Jembatan Paranje Terancam Putus

by -
BERBAHAYA: Jembatan Paranje di Kecamatan Rumpin kembali longsor. Kondisi badan jalan dan beberapa bagian konstruksi jembatan cukup mengkhawatirkan. Sebab, banyak bagian badan jalan dan konstruksi jembatan yang sudah retak.

METROPOLITAN – RUMPIN Cuaca ekstrim berupa intensitas curah hujan yang tinggi membuat beberapa bangunan infrastruktur terancam ambruk terbawa longsor.

Salah satunya longsor tambahan yang terjadi di Jembatan Paranje, Sungai Cigoha yang terletak di perbatasan antara Desa Cibodas dan Desa Rabak, Kecamatan Rumpin, kemarin.

Pantauan Metropolitan, kondisi badan jalan dan beberapa bagian kontruksi Jembatan Paranje memang sudah cukup mengkhawatirkan.

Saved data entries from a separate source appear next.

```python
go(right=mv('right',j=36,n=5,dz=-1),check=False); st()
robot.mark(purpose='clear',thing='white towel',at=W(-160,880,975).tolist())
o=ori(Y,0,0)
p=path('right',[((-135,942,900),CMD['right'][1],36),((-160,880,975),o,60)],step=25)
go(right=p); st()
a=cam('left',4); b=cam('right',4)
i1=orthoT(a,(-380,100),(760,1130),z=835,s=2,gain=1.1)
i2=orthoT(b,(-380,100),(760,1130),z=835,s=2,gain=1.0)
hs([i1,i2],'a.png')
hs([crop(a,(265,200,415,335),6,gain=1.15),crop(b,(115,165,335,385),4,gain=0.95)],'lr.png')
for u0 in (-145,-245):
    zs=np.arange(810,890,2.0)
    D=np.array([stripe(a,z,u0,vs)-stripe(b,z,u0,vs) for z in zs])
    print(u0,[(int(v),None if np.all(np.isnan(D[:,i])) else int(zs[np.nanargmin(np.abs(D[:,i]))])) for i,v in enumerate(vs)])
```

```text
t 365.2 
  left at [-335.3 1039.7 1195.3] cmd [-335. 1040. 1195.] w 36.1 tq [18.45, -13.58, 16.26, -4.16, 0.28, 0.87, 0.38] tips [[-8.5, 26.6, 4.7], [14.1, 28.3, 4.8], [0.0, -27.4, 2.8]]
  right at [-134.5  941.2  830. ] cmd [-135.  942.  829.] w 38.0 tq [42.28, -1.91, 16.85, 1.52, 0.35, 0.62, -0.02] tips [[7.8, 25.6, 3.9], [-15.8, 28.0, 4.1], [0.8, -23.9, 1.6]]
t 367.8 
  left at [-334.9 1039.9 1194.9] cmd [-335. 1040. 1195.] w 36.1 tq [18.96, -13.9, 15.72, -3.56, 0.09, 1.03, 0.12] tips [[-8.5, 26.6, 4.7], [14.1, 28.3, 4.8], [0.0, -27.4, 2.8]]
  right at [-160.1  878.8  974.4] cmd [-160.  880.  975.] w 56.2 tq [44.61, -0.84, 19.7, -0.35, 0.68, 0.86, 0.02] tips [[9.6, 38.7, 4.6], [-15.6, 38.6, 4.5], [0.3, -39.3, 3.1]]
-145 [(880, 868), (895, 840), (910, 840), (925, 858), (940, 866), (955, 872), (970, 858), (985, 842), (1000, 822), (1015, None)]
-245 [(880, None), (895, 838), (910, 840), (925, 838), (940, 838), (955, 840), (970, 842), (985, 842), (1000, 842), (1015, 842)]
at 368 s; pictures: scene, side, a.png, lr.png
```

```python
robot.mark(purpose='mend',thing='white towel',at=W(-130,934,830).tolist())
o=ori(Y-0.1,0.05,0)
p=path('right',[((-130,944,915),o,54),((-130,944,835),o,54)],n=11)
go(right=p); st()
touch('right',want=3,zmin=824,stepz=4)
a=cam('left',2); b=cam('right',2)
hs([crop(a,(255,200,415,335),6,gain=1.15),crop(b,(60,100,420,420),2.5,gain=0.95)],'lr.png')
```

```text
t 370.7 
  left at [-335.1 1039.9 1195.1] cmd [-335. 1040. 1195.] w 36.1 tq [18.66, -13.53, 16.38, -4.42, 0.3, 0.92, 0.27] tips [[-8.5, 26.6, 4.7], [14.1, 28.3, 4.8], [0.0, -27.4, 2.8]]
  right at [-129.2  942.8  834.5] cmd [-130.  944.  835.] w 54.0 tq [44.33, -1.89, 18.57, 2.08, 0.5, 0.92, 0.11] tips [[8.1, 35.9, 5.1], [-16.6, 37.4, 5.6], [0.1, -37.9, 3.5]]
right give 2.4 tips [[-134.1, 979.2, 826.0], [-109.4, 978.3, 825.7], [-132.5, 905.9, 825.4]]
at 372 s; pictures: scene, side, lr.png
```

Banyak bagian badan jalan dan konstruksi jembatan yang sudah retak- retak dan potensi tanah longsor di beberapa bagian tebing sekitar area jembatan juga cukup besar.

Menurut warga Desa Rabak,  Hidayat (46), akibat longsor tambahan tersebut, kondisi jembatan Paranje semakin mengkhawatirkan. Padahal jembatan tersebut merupakan akses penghubung utama antara tiga wilayah kecamatan yaitu Rumpin, Leuwiliang dan Ciampea.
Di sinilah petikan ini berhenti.